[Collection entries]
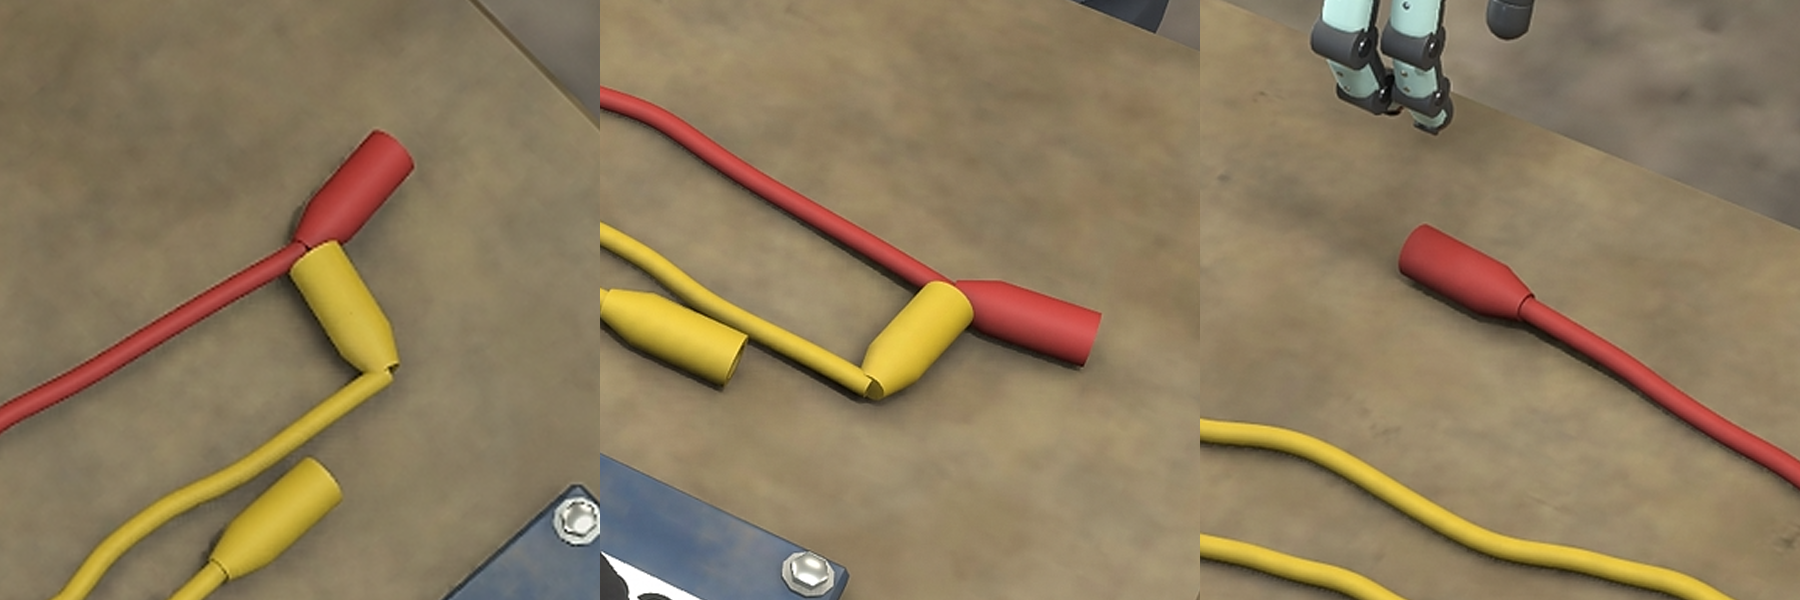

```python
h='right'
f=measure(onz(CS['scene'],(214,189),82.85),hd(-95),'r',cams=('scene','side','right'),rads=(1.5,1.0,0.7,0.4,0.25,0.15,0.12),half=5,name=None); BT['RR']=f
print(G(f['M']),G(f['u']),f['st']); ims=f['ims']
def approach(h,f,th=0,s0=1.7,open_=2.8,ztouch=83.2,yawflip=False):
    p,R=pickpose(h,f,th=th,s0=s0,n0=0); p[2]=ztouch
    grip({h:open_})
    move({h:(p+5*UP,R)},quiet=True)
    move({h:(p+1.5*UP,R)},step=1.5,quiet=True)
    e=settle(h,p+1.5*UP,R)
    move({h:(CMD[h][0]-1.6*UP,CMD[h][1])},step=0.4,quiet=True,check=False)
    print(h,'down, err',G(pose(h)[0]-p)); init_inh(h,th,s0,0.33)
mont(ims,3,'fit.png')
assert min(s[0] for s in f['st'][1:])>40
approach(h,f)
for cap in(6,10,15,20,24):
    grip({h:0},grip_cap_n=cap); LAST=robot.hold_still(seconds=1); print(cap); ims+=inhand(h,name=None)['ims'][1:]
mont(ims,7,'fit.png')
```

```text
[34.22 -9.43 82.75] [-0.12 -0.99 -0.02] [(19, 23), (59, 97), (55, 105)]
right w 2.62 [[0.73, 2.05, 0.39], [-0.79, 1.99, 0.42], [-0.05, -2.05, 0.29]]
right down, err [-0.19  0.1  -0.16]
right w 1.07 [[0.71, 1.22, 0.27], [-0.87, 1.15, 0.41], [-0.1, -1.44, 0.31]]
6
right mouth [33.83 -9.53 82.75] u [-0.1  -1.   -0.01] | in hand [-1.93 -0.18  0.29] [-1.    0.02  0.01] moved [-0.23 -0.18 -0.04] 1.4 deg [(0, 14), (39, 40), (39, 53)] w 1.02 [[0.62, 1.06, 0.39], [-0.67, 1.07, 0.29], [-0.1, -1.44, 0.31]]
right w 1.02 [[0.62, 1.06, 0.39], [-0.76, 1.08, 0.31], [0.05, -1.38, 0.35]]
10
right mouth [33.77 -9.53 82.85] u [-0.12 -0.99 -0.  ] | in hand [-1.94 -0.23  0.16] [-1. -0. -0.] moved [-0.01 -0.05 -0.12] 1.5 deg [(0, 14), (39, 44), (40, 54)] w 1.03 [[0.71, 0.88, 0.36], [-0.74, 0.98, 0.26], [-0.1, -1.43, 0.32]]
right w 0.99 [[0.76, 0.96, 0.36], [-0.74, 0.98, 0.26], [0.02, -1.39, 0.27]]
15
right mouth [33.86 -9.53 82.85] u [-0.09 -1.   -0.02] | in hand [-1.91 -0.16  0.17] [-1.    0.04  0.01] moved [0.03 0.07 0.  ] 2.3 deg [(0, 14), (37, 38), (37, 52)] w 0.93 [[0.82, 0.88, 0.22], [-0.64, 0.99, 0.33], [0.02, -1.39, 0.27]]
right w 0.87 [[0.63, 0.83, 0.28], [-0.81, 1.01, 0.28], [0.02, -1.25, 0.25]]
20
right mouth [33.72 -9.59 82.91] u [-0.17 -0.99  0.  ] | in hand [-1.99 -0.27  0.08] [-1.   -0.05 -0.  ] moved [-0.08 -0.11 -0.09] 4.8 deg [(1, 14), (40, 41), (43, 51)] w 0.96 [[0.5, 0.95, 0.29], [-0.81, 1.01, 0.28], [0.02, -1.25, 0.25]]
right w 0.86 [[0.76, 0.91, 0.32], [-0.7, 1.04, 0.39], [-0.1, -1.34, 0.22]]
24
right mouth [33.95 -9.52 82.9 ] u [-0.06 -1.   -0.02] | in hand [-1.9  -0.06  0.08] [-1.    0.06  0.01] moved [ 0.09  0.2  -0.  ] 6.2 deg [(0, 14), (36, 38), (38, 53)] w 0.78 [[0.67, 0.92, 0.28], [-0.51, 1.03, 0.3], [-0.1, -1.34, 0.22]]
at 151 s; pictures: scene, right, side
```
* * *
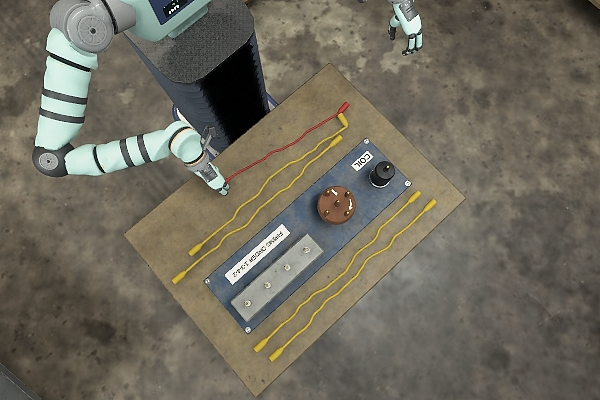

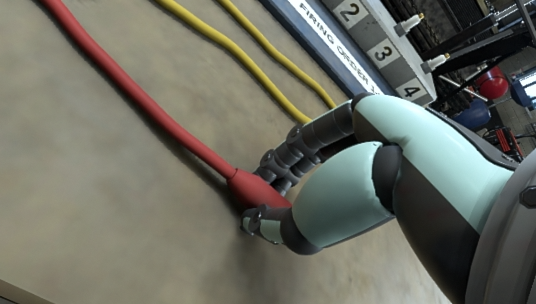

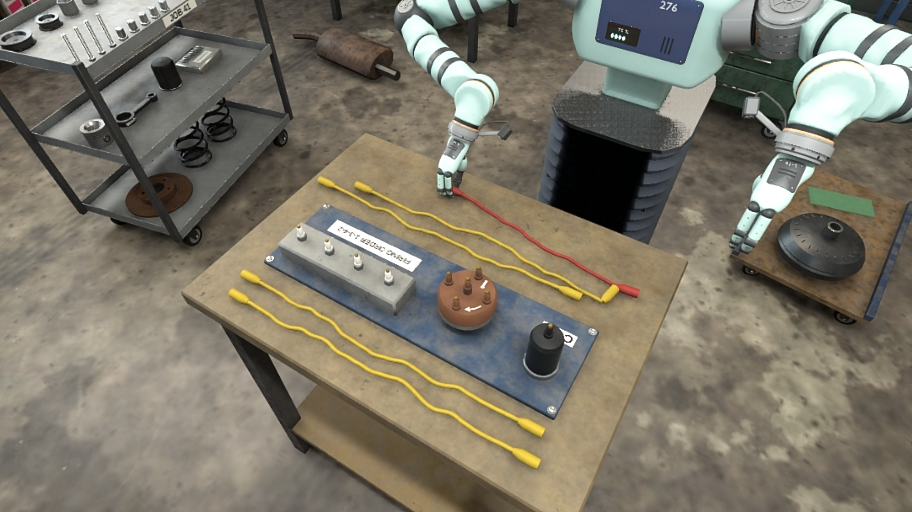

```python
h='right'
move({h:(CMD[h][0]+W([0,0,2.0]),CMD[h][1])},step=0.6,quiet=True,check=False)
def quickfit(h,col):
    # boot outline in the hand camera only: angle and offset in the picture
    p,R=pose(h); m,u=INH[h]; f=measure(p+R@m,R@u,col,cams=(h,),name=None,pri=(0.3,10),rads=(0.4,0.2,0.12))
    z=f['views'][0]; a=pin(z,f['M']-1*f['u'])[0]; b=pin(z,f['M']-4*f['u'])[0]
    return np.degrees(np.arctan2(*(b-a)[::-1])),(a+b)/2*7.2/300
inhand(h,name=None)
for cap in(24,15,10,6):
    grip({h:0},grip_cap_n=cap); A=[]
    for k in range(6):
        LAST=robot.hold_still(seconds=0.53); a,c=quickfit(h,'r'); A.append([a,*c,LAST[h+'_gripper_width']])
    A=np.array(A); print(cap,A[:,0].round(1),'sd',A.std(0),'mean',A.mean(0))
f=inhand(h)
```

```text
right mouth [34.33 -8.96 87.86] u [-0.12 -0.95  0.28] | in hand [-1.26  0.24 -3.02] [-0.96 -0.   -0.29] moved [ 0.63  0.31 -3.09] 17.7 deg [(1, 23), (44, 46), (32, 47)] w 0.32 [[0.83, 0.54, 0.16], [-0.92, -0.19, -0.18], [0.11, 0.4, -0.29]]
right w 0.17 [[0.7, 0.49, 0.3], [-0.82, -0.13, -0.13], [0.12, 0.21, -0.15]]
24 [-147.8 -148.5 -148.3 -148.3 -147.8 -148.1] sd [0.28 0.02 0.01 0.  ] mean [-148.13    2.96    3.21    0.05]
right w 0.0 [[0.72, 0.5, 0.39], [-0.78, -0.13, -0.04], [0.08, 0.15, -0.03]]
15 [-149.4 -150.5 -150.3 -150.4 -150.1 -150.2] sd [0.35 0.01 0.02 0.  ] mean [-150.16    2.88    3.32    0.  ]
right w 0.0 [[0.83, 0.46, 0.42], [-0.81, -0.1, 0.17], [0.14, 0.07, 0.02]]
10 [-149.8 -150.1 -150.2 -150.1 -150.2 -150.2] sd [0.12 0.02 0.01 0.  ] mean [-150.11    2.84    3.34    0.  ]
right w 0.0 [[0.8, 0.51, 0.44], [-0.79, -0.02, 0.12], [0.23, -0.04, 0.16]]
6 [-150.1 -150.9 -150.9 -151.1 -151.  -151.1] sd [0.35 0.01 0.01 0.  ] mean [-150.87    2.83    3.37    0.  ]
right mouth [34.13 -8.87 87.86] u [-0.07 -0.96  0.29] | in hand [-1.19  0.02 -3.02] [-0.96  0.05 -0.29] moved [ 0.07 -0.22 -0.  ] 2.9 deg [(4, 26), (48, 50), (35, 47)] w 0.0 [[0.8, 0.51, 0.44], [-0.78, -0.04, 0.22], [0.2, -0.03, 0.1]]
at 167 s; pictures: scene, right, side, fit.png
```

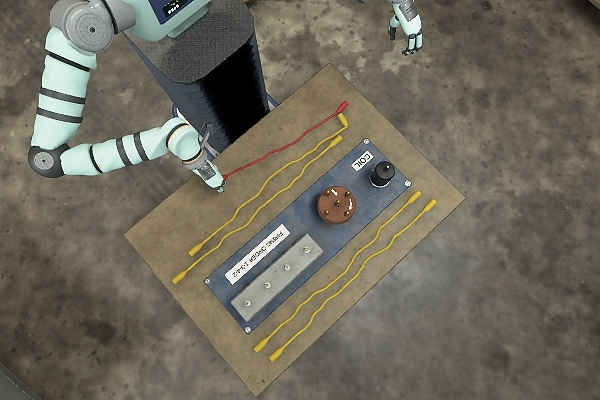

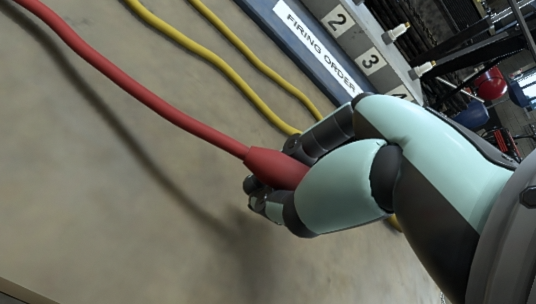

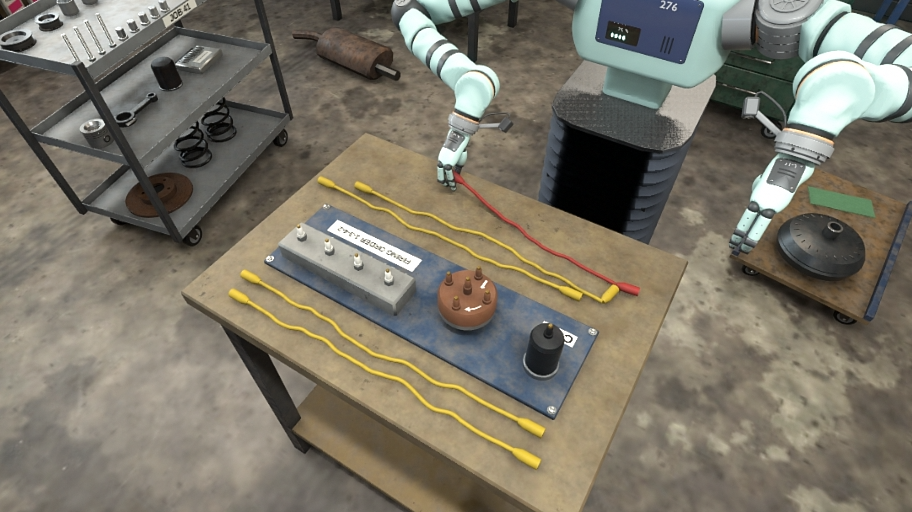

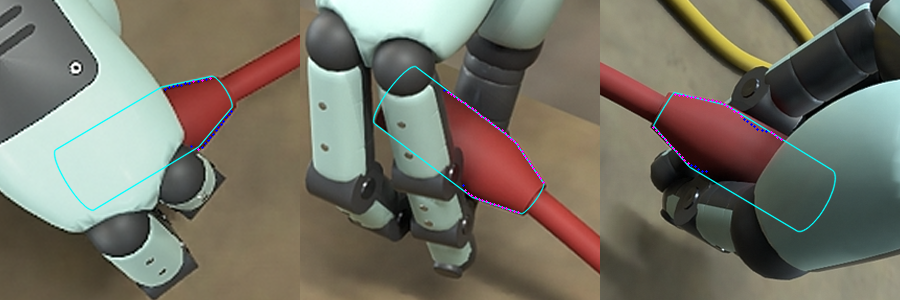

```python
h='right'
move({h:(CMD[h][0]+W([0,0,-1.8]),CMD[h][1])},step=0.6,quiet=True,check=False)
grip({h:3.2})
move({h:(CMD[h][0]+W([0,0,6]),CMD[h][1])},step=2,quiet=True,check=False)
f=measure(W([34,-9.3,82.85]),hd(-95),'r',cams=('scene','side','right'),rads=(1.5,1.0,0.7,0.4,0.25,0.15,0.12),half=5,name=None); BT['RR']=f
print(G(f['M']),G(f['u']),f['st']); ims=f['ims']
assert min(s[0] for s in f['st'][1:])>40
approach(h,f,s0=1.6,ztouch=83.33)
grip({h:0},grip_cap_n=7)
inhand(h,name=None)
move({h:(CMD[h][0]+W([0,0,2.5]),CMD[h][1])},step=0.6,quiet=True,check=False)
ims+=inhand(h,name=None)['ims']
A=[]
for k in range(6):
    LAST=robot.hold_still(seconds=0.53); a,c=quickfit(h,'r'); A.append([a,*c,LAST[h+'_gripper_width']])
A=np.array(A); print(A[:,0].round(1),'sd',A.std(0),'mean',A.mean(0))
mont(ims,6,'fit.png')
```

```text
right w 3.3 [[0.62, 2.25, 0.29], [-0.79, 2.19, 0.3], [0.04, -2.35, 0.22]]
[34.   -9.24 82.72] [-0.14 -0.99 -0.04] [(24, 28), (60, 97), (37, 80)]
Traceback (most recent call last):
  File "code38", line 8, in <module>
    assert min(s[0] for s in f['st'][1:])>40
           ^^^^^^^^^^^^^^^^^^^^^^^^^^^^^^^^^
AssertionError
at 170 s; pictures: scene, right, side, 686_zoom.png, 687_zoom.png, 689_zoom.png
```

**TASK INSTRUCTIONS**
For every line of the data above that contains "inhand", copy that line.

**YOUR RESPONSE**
    grip({h:0},grip_cap_n=cap); LAST=robot.hold_still(seconds=1); print(cap); ims+=inhand(h,name=None)['ims'][1:]
inhand(h,name=None)
f=inhand(h)
inhand(h,name=None)
ims+=inhand(h,name=None)['ims']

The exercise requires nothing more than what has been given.